One of Canada’s largest oilsands producers, Cenovus increased its oils and output by 20 % from a year earlier to 144,000 barrels a day.
Conventional oil production decreased by four %, while natural gas production was down three %.
But its realized prices for oil fell 47 % to US$37.66 per barrel and natural gas prices fell by 25 % to US$4.47 per thousand cubic feet.
Cash flow declined by 45 % in the last year to US$495 million for the quarter, the company said.
But Cenovus said it has decreased its production costs across the board and raised US$1.4 billion on markets to increase its financial resilience.
At the same time, it laid off workers and cut capital spending projections to US$1.8 to US$2 billion this year, down 40 % from 2014.
The Calgary-based company had an US$88-million operating loss in the first quarter, compared with a US$378-million operating profit a year earlier.

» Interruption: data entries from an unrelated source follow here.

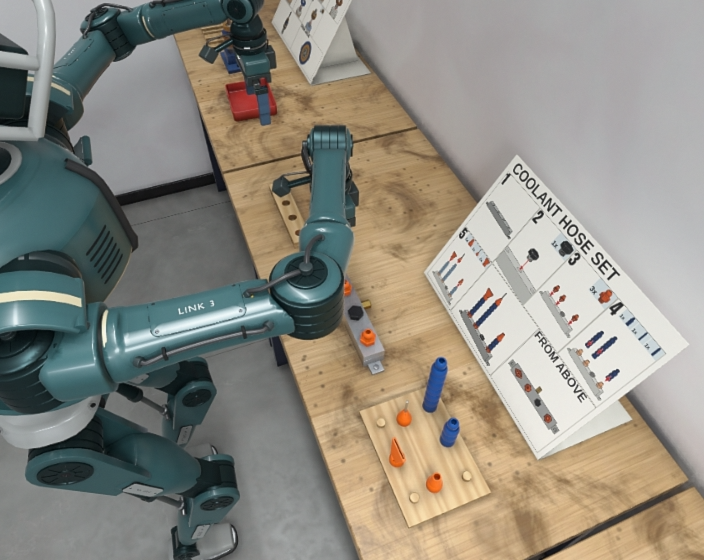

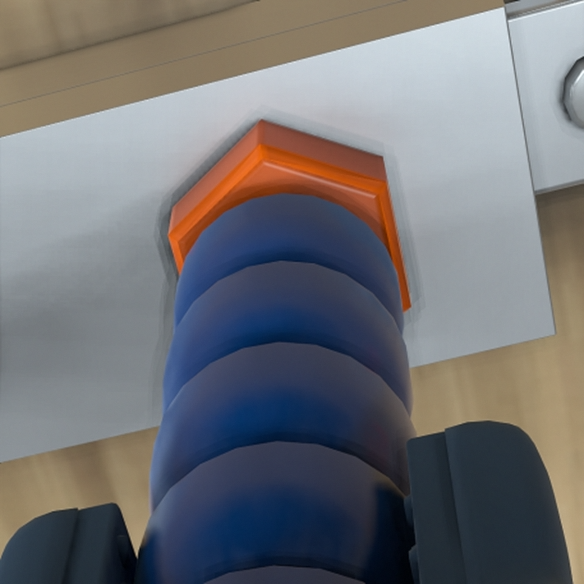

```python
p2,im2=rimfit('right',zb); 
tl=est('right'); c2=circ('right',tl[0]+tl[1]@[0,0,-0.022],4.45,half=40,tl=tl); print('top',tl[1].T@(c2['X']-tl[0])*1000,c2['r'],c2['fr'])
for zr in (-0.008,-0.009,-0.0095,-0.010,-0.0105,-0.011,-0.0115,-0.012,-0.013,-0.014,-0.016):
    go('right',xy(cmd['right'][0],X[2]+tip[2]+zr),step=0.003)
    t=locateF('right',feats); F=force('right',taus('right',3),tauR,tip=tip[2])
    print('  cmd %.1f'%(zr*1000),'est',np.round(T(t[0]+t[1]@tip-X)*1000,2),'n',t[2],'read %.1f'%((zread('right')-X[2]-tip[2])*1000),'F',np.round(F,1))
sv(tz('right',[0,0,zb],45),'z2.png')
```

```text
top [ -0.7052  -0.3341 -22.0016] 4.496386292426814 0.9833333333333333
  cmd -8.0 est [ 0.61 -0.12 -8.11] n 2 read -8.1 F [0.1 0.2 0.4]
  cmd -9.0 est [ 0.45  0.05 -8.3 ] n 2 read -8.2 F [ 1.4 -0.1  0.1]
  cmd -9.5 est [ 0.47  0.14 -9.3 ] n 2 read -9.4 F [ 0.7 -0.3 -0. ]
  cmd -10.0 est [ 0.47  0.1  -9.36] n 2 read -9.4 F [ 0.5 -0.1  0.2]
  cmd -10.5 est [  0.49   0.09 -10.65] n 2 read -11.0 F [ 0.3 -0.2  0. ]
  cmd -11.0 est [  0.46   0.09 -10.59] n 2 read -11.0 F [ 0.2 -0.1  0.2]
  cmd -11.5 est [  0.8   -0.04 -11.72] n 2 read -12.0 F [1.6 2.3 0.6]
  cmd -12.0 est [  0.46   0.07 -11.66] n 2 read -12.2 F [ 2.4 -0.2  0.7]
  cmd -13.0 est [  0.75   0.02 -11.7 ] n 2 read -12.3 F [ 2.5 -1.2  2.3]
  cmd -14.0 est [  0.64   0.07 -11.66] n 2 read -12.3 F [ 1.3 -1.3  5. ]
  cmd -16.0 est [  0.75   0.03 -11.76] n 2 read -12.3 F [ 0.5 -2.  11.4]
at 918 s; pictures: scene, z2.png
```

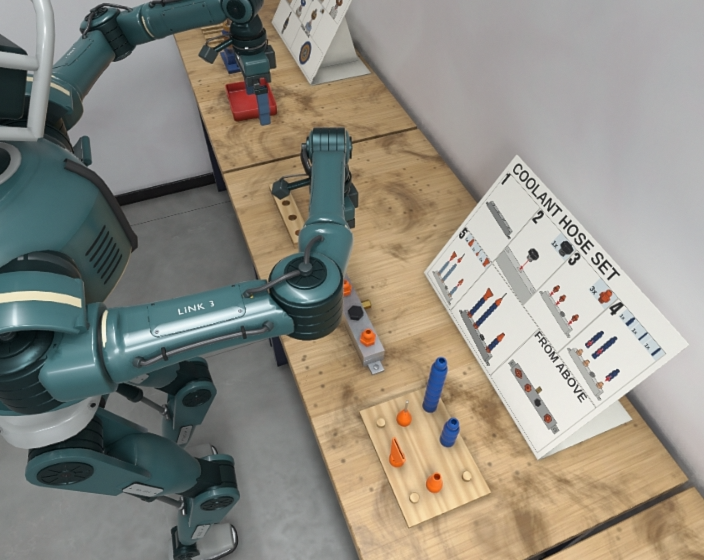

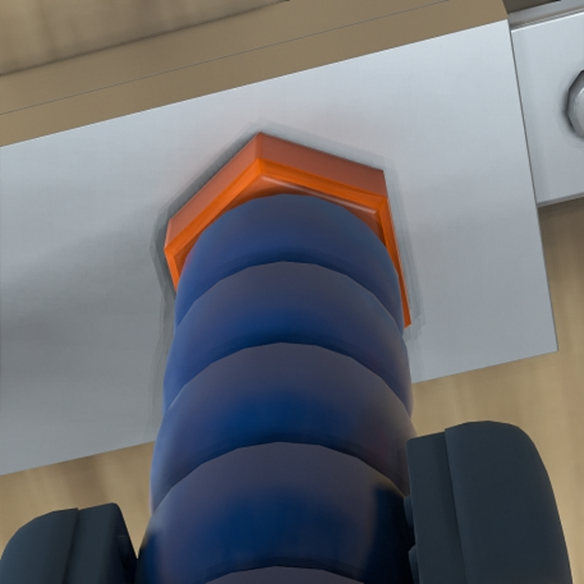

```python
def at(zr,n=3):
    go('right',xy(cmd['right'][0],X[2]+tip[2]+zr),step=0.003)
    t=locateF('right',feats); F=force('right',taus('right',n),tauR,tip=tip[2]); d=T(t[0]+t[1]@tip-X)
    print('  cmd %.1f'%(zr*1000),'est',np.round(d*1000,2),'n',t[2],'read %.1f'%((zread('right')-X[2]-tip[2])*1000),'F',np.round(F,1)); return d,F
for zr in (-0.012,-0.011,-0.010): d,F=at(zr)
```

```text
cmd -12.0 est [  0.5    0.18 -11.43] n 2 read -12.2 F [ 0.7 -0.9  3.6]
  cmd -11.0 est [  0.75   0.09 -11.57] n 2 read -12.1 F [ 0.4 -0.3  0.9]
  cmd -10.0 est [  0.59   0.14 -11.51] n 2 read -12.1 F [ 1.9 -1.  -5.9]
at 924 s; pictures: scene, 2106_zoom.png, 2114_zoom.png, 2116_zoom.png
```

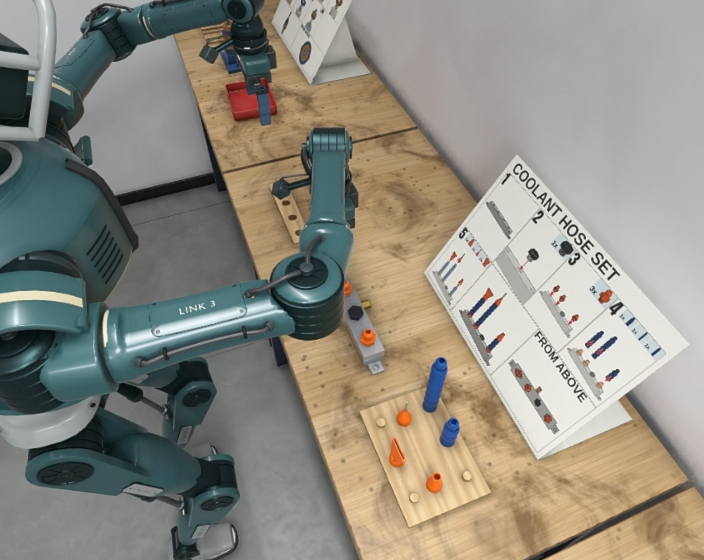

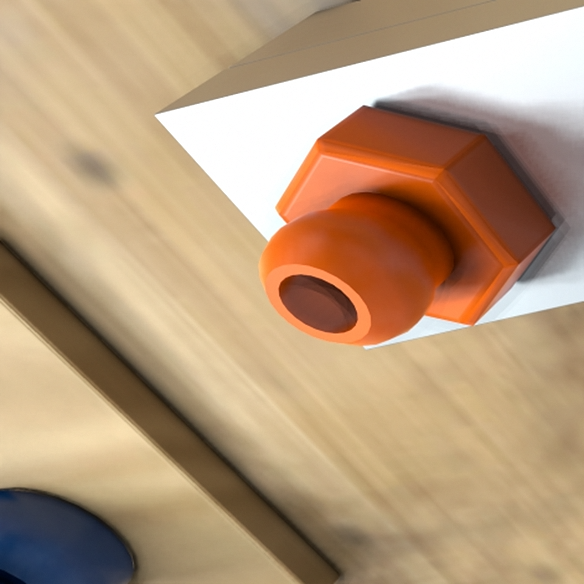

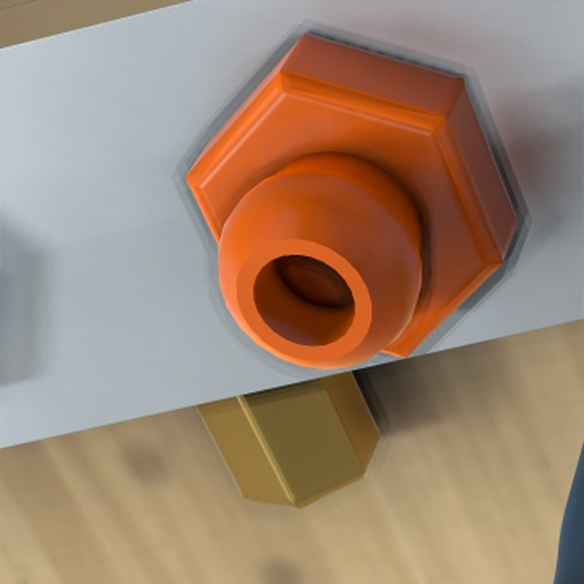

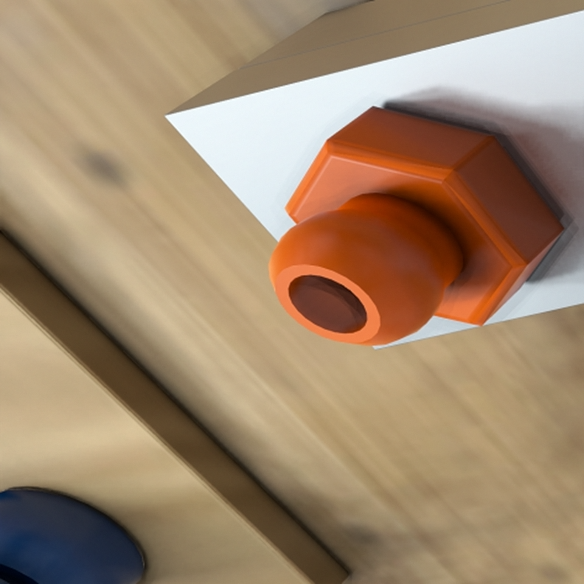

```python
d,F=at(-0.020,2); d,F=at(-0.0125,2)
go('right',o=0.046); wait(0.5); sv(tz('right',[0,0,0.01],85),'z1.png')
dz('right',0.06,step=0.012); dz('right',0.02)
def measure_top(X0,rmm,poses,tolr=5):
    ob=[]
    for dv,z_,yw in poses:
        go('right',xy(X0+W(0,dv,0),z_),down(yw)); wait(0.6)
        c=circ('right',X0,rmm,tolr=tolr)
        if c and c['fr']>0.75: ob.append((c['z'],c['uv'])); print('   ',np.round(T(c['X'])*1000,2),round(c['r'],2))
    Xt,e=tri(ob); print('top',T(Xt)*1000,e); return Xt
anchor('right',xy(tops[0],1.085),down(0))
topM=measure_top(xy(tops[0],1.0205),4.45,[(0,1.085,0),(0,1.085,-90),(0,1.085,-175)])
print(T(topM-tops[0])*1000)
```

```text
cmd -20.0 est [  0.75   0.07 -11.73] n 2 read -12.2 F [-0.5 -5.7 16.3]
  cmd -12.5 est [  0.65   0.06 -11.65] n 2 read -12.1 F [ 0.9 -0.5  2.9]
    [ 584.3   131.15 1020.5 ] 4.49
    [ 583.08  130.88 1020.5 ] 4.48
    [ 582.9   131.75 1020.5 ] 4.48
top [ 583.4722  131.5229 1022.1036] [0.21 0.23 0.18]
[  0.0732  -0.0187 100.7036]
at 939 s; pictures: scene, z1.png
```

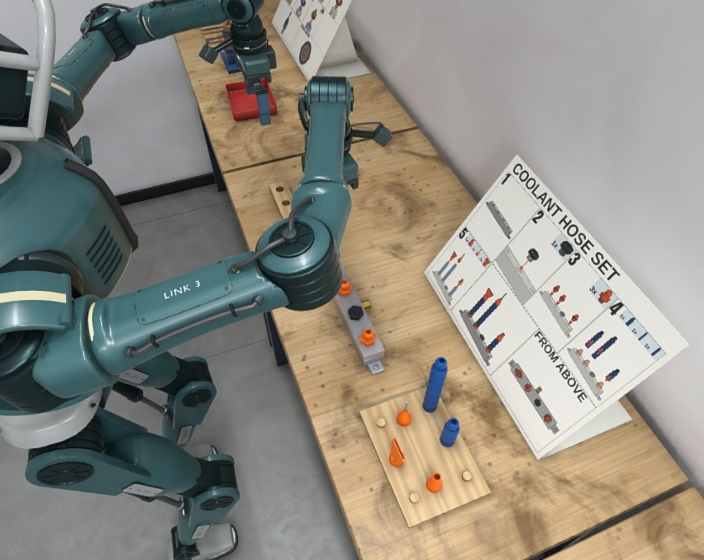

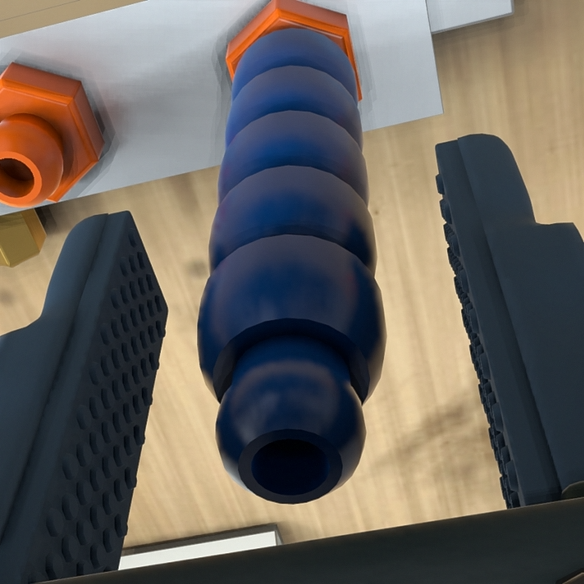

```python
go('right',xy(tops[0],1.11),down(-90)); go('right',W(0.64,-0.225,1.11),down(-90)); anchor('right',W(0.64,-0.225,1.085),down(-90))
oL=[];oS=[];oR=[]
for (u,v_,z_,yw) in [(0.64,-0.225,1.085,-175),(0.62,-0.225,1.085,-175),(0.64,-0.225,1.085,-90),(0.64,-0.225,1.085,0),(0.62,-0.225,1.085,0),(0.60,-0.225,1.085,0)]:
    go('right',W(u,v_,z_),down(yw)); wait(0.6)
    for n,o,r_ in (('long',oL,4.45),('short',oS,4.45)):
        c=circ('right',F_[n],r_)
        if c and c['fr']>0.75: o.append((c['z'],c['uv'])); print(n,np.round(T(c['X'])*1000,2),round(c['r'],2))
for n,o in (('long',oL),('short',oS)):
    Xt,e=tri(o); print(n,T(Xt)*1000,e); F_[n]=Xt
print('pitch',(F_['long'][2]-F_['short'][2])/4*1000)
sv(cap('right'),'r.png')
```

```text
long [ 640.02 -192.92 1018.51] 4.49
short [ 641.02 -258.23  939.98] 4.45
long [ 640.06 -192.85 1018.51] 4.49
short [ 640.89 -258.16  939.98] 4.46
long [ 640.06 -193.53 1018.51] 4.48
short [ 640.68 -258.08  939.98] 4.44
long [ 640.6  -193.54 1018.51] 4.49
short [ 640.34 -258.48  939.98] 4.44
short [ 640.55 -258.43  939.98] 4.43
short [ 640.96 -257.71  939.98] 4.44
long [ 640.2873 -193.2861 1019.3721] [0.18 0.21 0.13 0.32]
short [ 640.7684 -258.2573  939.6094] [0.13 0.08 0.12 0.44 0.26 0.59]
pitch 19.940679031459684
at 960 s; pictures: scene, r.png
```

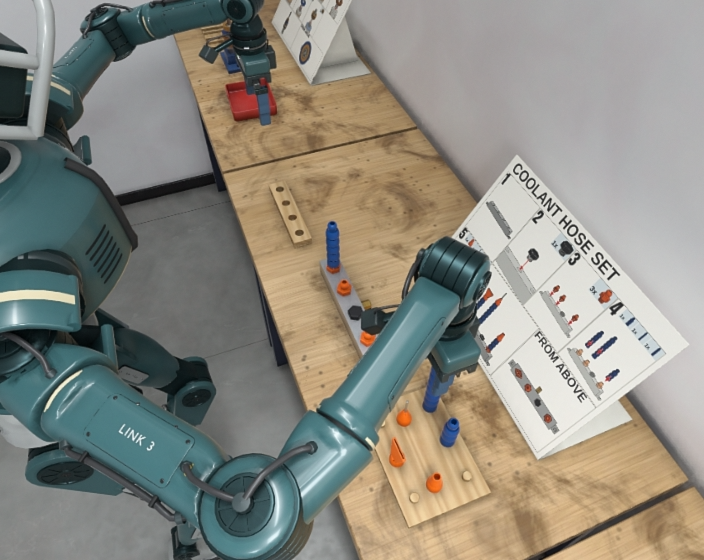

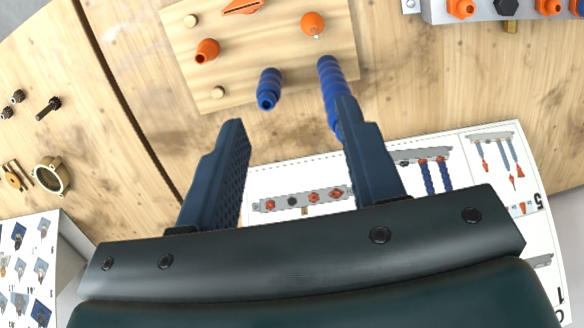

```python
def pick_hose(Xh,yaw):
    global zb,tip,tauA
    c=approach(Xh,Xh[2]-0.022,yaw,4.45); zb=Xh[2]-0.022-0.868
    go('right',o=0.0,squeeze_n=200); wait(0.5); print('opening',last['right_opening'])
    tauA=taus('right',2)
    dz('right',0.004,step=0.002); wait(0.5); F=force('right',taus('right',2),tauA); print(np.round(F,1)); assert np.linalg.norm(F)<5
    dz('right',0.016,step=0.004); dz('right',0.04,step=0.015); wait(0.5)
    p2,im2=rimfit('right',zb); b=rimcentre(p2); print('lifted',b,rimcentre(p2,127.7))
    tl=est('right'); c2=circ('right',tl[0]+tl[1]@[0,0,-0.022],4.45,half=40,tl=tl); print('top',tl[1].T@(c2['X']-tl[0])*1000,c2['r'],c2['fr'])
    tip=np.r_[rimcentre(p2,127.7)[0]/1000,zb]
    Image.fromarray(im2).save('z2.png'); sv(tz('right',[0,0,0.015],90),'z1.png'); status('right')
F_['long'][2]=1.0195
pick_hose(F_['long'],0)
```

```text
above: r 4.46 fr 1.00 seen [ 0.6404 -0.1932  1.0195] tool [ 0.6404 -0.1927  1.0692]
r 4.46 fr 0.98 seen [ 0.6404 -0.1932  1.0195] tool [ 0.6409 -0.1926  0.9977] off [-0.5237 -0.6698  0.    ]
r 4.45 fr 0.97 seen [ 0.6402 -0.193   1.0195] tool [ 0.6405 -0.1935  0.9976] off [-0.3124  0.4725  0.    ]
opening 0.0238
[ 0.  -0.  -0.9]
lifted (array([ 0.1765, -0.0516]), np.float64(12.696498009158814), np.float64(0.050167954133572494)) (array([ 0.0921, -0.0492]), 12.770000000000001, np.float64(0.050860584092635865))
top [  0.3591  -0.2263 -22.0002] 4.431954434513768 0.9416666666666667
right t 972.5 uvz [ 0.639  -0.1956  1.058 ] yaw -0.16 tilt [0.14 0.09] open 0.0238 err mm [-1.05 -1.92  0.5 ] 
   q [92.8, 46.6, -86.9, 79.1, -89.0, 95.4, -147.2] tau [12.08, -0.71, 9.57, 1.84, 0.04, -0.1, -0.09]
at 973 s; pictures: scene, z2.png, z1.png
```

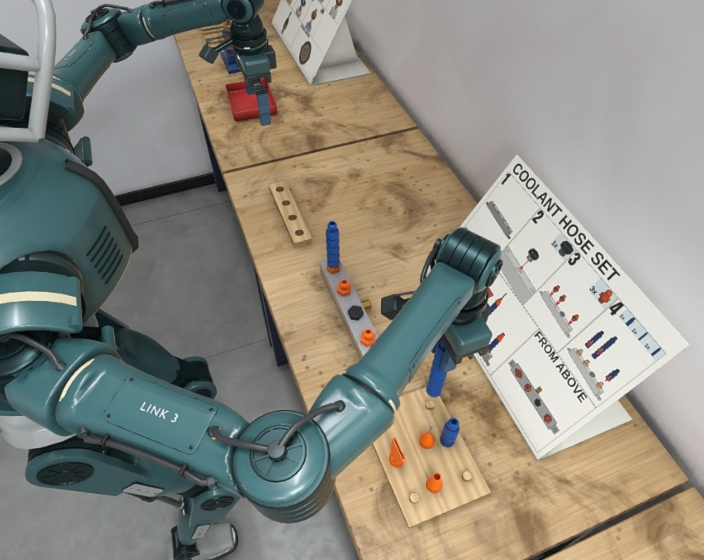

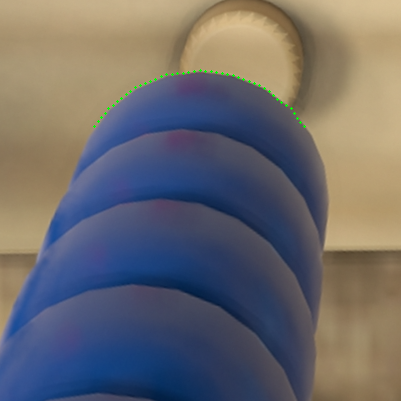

Cenovus said Wednesday it expects to increase production by 100,000 barrels a day by 2016, despite continued low prices.
“I think there’s continuing risk here in the second quarter, because the of the potential for storage congestion, that we might see even weaker prices,” Brian Ferguson said in an interview.
In North America, oil is being stored in tanks in the hopes that it will sell at a better price down the road. There have been concerns that as those tanks fill up, prices could deteriorate.
“One of the things we’re very closely monitoring is supply and we’ve seen clearly a big drop in the rig count,” said Ferguson. “That has not translated to a drop in supply yet in the U.S. I think we’ll have more information, a clearer view in the direction of oil prices perhaps in the third quarter.”